General Motors (GM) will not have to face dozens of lawsuits accusing it of concealing an ignition-switch defect that has been blamed for more than 200 deaths and serious injuries, a U.S. bankruptcy judge ruled on Wednesday.
Plaintiffs in the lawsuits said the company violated their constitutional rights by failing to disclose the defect, while GM had argued it was protected from claims on vehicles pre-dating its 2009 exit from Chapter 11 bankruptcy.
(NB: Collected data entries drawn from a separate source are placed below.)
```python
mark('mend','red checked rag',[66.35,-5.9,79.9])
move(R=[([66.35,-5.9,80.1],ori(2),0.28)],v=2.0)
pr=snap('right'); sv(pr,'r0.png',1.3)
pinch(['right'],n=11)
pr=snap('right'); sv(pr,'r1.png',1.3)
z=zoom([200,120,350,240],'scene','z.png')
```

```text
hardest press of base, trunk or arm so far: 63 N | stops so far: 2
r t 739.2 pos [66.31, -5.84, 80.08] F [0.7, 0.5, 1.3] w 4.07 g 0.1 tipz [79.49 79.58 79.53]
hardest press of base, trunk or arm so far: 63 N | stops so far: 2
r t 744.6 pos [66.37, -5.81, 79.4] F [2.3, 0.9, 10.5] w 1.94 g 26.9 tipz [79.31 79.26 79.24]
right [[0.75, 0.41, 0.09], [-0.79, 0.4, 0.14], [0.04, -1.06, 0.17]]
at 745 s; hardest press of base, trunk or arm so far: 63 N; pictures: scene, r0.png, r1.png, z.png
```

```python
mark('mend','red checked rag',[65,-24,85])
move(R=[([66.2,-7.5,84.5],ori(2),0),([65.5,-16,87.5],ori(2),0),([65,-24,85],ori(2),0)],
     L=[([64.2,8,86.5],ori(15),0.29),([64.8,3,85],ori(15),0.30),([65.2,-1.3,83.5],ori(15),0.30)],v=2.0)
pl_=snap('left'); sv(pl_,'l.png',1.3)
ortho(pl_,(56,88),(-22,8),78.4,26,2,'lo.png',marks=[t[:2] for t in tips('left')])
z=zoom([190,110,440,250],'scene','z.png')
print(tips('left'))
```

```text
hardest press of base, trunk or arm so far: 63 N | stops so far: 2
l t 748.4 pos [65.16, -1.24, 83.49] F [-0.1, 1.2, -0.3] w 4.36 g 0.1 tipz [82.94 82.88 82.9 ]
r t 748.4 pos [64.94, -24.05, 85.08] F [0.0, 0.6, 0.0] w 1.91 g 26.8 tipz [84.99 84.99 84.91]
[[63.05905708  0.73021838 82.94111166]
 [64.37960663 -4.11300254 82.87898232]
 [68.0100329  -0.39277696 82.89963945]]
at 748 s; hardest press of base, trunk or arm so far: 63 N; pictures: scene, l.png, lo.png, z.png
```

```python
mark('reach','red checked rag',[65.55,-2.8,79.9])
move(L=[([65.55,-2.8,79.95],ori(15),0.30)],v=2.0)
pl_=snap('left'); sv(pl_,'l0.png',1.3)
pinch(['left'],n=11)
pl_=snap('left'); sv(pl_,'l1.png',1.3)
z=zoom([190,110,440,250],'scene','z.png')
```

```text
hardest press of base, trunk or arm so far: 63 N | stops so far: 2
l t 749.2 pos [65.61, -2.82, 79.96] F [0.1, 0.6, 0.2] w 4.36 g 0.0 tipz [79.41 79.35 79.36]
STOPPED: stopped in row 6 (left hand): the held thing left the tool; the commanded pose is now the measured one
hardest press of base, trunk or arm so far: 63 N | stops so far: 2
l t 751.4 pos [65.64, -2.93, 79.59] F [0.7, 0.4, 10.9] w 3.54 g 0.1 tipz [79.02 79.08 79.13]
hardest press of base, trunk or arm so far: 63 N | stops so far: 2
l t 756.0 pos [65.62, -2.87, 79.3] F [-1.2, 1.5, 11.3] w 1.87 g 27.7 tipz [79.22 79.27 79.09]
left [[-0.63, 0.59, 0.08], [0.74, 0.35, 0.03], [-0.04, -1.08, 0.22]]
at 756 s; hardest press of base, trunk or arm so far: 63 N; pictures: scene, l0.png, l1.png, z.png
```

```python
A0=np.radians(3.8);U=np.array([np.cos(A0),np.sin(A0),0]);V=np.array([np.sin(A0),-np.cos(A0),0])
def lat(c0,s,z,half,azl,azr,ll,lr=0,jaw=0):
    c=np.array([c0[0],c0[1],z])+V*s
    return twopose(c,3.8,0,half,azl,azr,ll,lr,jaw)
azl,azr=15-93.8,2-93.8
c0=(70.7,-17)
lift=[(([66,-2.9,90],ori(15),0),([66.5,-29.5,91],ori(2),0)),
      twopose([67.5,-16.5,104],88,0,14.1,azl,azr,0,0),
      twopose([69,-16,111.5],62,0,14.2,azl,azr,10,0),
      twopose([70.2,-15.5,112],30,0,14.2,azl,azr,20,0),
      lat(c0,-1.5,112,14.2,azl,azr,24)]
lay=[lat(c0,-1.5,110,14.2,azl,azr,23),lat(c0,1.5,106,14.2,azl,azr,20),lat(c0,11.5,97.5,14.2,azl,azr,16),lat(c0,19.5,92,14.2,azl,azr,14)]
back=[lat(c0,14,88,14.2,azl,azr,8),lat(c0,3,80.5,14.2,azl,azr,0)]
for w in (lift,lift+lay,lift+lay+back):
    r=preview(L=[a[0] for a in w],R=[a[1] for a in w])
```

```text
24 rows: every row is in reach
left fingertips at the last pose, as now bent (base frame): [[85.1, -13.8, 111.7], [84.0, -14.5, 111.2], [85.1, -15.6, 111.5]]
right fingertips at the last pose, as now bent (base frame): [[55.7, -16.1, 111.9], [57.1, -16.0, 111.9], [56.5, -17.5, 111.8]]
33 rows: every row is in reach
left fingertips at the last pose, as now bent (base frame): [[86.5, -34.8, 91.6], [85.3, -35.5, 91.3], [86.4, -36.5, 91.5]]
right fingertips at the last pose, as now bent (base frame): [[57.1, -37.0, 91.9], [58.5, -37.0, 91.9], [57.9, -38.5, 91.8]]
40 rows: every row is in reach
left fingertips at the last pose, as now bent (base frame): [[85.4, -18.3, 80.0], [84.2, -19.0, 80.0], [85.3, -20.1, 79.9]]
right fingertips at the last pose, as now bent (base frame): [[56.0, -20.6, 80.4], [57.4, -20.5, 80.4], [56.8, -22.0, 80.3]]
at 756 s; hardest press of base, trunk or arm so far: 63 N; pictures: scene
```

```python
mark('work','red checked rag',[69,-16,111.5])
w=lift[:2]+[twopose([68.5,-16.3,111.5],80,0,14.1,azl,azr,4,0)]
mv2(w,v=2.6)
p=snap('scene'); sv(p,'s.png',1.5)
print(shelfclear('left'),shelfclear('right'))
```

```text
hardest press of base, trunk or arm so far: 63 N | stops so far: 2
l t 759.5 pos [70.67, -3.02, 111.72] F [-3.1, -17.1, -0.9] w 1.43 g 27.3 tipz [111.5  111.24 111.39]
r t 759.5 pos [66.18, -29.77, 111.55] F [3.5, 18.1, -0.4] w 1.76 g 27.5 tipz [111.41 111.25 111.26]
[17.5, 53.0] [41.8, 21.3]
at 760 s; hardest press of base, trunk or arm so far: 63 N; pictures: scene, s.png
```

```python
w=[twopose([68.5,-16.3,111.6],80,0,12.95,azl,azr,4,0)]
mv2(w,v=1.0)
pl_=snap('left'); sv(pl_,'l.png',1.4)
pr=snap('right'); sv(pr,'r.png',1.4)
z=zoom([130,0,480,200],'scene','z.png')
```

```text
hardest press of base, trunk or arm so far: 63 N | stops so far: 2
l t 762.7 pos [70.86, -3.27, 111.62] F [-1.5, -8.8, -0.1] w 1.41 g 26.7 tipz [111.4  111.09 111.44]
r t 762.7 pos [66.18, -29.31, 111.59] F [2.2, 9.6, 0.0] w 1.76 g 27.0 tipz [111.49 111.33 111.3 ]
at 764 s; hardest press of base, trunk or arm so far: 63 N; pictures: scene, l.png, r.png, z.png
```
The decision by U.S. Bankruptcy Judge Robert Gerber means GM may avoid potentially billions of dollars in liability, as well as the cost of defending those lawsuits, although claims arising after its bankruptcy will not be affected. The plaintiffs will have to file their claims instead against the financially limited “Old GM,” the shell company comprised of bad assets GM shed in bankruptcy.
The claims center on a faulty ignition switch in some older vehicle models that could slip out of position, cutting power to brakes, steering and airbags. Last year GM recalled 2.6 million vehicles with the switch, and later issued a series of additional recalls for other safety issues. The defect was linked to nearly 160 injuries and 84 deaths.
The claims mostly allege loss in vehicle value, as GM has already agreed to compensate most injury and death claimants through a separate fund. However, some personal injury and death claimants who were not compensated through the fund are among those now suing the company.
GM shares rose 45 cents to $37.39 in after-hours trading following the decision.